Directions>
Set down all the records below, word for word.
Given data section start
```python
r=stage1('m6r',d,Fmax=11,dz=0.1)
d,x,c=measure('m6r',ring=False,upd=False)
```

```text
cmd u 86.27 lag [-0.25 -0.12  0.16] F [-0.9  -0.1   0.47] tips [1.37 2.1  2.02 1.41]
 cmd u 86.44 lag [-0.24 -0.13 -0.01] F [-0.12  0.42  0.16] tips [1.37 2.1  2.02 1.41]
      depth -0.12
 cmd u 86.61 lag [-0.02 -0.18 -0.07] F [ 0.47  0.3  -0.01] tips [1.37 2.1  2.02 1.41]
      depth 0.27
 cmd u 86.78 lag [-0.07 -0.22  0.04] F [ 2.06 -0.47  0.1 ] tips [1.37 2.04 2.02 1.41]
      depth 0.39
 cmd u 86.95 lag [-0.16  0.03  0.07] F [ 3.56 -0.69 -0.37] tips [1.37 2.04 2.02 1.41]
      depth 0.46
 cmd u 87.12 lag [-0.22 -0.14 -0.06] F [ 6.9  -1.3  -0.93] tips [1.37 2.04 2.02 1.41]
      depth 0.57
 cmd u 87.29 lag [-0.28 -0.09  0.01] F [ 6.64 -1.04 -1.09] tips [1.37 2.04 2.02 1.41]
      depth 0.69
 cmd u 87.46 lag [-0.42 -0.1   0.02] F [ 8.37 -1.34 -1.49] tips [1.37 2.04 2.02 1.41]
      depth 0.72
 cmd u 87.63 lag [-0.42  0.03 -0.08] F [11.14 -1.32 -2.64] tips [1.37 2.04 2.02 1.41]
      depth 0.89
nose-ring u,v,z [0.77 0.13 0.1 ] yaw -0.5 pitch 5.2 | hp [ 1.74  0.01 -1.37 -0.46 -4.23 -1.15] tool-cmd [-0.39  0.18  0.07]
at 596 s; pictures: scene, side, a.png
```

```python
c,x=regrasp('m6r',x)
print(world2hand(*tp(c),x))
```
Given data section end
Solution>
```python
r=stage1('m6r',d,Fmax=11,dz=0.1)
d,x,c=measure('m6r',ring=False,upd=False)
```

```text
cmd u 86.27 lag [-0.25 -0.12  0.16] F [-0.9  -0.1   0.47] tips [1.37 2.1  2.02 1.41]
 cmd u 86.44 lag [-0.24 -0.13 -0.01] F [-0.12  0.42  0.16] tips [1.37 2.1  2.02 1.41]
      depth -0.12
 cmd u 86.61 lag [-0.02 -0.18 -0.07] F [ 0.47  0.3  -0.01] tips [1.37 2.1  2.02 1.41]
      depth 0.27
 cmd u 86.78 lag [-0.07 -0.22  0.04] F [ 2.06 -0.47  0.1 ] tips [1.37 2.04 2.02 1.41]
      depth 0.39
 cmd u 86.95 lag [-0.16  0.03  0.07] F [ 3.56 -0.69 -0.37] tips [1.37 2.04 2.02 1.41]
      depth 0.46
 cmd u 87.12 lag [-0.22 -0.14 -0.06] F [ 6.9  -1.3  -0.93] tips [1.37 2.04 2.02 1.41]
      depth 0.57
 cmd u 87.29 lag [-0.28 -0.09  0.01] F [ 6.64 -1.04 -1.09] tips [1.37 2.04 2.02 1.41]
      depth 0.69
 cmd u 87.46 lag [-0.42 -0.1   0.02] F [ 8.37 -1.34 -1.49] tips [1.37 2.04 2.02 1.41]
      depth 0.72
 cmd u 87.63 lag [-0.42  0.03 -0.08] F [11.14 -1.32 -2.64] tips [1.37 2.04 2.02 1.41]
      depth 0.89
nose-ring u,v,z [0.77 0.13 0.1 ] yaw -0.5 pitch 5.2 | hp [ 1.74  0.01 -1.37 -0.46 -4.23 -1.15] tool-cmd [-0.39  0.18  0.07]
at 596 s; pictures: scene, side, a.png
```

```python
c,x=regrasp('m6r',x)
print(world2hand(*tp(c),x))
```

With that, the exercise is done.